Even if the Supreme Court were to take the case, there is a fear it could damage open records laws and hand down a decision that gives the government significant discretion in these questions, Weissman said.

“I guess the question comes down to are enough justices going to be so troubled by this material getting out there that they’re going to look for a way to say the law is more expansive than the Second Circuit said,” she said.

Calling Congress

As the administration has pressed ahead with its legal case, Congress has tried to step in with a plan to withhold the photos for a given period.

The Senate attached a provision to the supplemental appropriations bill for war spending that would have created a process allowing the White House to withhold the photos for a limited time. The House of Representatives, however, refused to agree to the amendment, and it was removed from the final funding bill.

While Congress was debating the issue, the White House asked the Supreme Court for an extension of time to appeal. The extension ends in early August, and the government is expected to ask the Court to hear the case by then.

Still, the Obama administration’s arguments against release aren’t new.

The ACLU pointed this out when it asked the Second Circuit to not allow the government to appeal to the Supreme Court. The government argued the “release would present a grave risk of inciting violence . . . and providing [terrorists] with valuable tools for recruiting and propaganda,” whereas years earlier the government had told the court the “disclosure of the photos could reasonably be expected to incite violence against United States troops, other Coalition forces, and civilians in Iraq and Afghanistan,” the ACLU said in papers filed with the court.

The Reporters Committee supported the ACLU in this argument, filing a friend-of-the-court brief on behalf of the organization.

“Respectfully, ‘inflammation of anti-American opinion’ — another argument against release — “without more specific identification of harm is not an adequate legal standard to justify withholding these images. The Bush administration was against release of the images for similar reasons and made those arguments before this Court. These concerns and arguments were raised and rejected as insufficient to withhold the photos under the law. They deserve no renewed consideration here,” the Reporters Committee’s brief argued.

 

Looking ahead

Without legislation, the White House is left with two choices — appeal the case to the high court, or issue an executive order that would classify the photos.

Both are risky choices. Those Republicans in the Senate who pushed for the photos to be withheld legislatively said the courts, in refusing to ban their release, had applied the law correctly, and that the Supreme Court was likely to agree with the lower courts that the photos must come out.

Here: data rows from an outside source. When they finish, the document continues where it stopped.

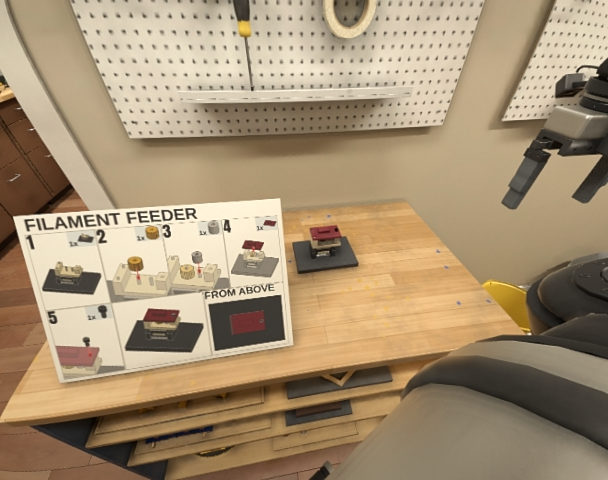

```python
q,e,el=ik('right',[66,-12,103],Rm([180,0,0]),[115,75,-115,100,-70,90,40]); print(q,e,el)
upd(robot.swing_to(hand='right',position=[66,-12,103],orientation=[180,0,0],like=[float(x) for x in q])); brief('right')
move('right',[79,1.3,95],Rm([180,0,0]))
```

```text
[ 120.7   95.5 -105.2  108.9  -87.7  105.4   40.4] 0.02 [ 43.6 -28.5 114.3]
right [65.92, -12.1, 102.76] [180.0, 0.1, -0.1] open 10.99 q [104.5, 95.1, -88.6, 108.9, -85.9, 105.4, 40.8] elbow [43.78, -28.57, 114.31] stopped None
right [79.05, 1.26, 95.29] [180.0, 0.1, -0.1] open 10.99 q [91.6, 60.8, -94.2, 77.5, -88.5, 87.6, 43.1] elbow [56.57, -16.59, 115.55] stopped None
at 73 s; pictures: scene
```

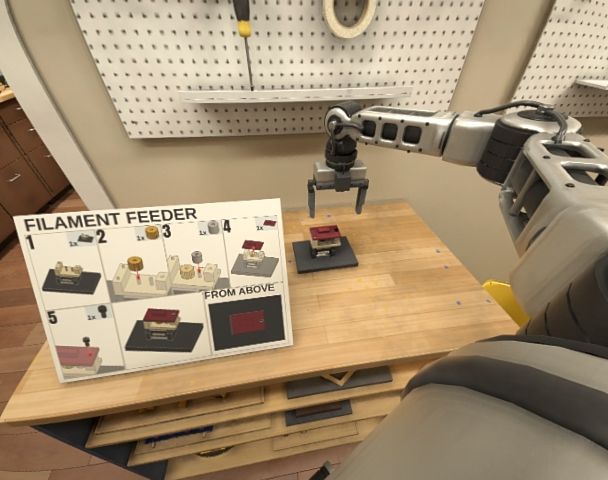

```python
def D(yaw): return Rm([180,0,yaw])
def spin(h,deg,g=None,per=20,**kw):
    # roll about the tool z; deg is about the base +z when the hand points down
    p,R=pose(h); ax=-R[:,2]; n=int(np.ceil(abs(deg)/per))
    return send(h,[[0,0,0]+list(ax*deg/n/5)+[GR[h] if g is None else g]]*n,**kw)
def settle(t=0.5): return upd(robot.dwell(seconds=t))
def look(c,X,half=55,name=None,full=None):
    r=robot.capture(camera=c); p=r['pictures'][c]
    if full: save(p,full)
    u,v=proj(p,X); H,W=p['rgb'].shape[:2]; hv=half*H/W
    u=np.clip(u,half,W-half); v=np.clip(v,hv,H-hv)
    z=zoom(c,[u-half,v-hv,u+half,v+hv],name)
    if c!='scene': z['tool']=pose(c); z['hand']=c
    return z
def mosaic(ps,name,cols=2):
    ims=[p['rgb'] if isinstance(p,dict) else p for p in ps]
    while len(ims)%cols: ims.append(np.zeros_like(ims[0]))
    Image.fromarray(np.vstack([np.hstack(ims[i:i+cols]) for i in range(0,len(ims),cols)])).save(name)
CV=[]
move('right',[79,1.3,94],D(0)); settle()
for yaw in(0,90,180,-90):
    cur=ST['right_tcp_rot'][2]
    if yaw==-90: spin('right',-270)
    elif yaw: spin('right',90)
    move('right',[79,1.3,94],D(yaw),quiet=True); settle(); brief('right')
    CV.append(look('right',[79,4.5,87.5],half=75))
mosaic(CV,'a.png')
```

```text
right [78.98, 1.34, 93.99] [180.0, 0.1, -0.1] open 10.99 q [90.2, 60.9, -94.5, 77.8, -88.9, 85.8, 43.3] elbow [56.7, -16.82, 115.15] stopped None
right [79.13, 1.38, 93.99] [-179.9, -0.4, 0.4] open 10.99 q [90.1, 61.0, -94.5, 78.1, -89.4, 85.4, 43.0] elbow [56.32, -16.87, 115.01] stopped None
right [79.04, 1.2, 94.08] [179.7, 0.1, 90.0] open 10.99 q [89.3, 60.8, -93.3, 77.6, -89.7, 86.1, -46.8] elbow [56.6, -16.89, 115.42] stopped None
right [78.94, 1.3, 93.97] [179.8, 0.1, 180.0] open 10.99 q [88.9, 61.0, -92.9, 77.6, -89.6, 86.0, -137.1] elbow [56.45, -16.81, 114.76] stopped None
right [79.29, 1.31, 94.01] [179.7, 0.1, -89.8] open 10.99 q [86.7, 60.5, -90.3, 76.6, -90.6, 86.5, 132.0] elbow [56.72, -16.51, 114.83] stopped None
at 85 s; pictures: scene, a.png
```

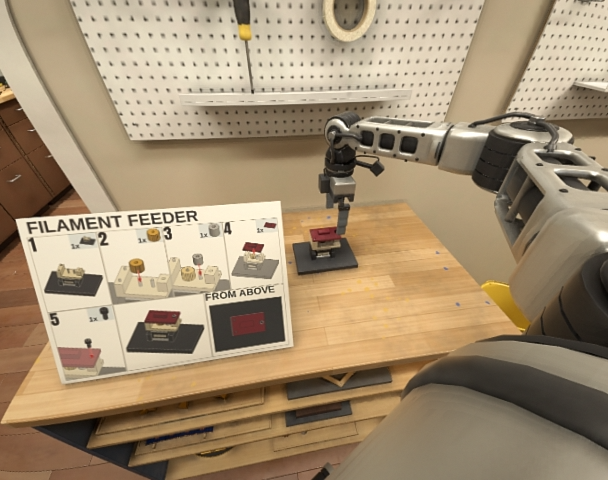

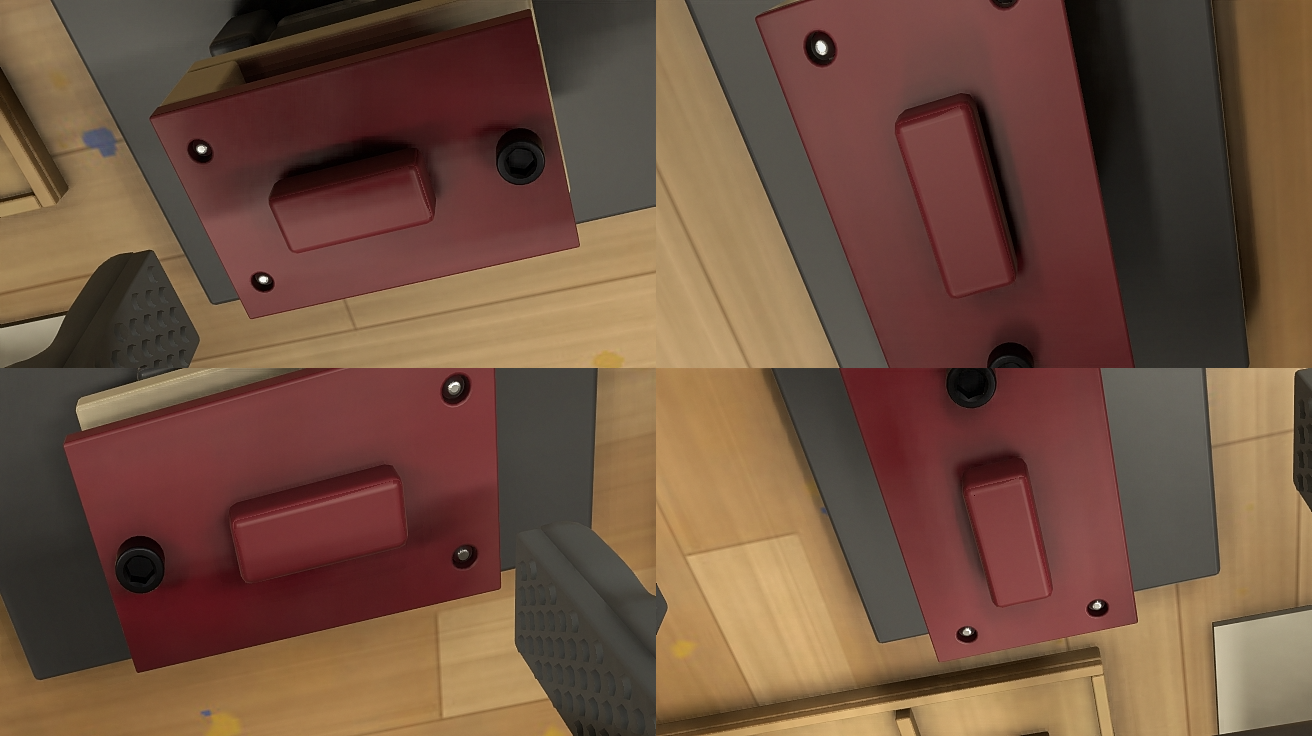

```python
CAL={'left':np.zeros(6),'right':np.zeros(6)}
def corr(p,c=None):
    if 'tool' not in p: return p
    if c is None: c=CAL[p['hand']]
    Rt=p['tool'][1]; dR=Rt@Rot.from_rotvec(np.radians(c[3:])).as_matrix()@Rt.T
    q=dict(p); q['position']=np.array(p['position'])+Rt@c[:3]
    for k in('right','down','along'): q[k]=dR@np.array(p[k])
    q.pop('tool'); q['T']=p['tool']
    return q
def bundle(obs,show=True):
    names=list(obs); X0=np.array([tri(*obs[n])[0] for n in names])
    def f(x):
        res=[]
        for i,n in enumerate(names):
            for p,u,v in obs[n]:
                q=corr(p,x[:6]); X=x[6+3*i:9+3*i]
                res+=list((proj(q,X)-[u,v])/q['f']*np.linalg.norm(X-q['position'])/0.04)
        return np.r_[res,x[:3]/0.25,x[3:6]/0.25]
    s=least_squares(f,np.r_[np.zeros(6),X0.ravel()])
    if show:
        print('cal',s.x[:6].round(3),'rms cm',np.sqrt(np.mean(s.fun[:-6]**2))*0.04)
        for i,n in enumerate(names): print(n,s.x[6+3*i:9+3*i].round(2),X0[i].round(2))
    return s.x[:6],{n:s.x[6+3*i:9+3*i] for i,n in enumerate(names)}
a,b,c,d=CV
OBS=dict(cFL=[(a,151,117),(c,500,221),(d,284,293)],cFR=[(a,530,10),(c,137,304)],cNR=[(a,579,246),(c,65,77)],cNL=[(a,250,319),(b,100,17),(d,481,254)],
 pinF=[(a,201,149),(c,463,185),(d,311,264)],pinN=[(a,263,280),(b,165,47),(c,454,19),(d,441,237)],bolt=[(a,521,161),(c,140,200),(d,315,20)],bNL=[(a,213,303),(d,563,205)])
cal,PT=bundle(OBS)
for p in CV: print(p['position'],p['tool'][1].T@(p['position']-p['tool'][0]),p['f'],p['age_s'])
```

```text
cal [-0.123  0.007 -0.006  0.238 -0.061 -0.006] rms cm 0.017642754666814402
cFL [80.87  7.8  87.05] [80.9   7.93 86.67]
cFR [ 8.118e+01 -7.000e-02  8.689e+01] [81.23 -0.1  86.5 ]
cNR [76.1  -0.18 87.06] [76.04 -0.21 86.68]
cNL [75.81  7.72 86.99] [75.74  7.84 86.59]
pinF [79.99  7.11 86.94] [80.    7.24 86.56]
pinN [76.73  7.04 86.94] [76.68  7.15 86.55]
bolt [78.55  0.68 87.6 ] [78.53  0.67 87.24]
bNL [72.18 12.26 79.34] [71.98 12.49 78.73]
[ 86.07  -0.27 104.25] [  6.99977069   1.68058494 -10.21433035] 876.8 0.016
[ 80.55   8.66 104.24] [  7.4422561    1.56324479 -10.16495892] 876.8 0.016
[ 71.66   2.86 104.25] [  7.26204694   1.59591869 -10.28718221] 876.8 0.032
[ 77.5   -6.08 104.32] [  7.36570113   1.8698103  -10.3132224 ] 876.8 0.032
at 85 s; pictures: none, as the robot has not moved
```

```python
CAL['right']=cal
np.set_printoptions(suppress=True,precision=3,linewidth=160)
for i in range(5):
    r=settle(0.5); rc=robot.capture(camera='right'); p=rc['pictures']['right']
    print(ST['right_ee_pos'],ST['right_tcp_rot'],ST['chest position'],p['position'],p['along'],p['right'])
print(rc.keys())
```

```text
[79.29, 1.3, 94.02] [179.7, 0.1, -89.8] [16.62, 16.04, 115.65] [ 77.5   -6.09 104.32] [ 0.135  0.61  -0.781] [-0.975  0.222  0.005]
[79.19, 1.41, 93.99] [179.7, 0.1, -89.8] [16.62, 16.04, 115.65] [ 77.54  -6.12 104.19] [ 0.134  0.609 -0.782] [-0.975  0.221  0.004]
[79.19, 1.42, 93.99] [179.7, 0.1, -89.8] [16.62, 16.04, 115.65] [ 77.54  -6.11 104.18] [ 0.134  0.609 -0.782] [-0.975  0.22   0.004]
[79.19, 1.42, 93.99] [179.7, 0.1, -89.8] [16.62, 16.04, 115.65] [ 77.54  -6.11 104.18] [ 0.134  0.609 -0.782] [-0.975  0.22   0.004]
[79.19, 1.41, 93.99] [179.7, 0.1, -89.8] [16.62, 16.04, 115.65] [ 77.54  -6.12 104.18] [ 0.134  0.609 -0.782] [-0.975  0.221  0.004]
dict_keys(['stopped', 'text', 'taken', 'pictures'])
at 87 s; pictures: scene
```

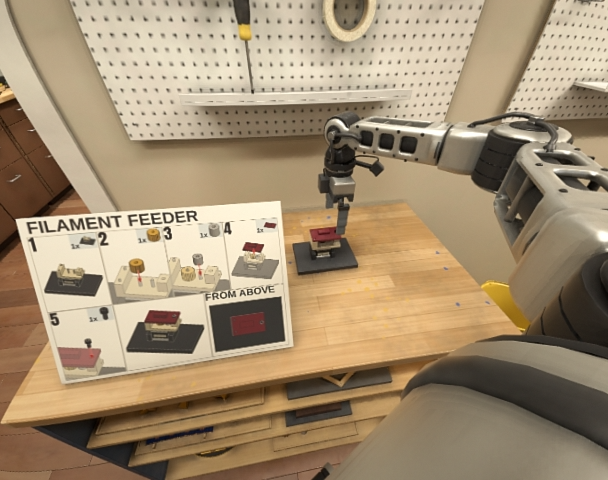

But even if the Court does side with release — which is not a foregone conclusion given the makeup of the Court and the president’s statements on the issue — there’s a possibility such a Court decision could be overridden either by legislation or by an executive order.

Singh said the ACLU would fight any move to classify the photos. “We don’t think there’s any basis for classifying this information. These are photographs of prisoner abuse,” she said.

The government’s efforts to stop the photos from being released, Singh said, are at odds with the goals of FOIA and the rule of law because they are based on an effort to withhold information because it is embarrassing to the government.

“That argument has no place in democracy,” she said.

The Times editorial agreed: “Trying to cover up atrocities because someone might be angry isn’t right and won’t work. Instead, the Pentagon should release the photos while making it clear that the U.S. repudiates such barbaric behavior and is committed to dismantling the culture that allowed it to occur.”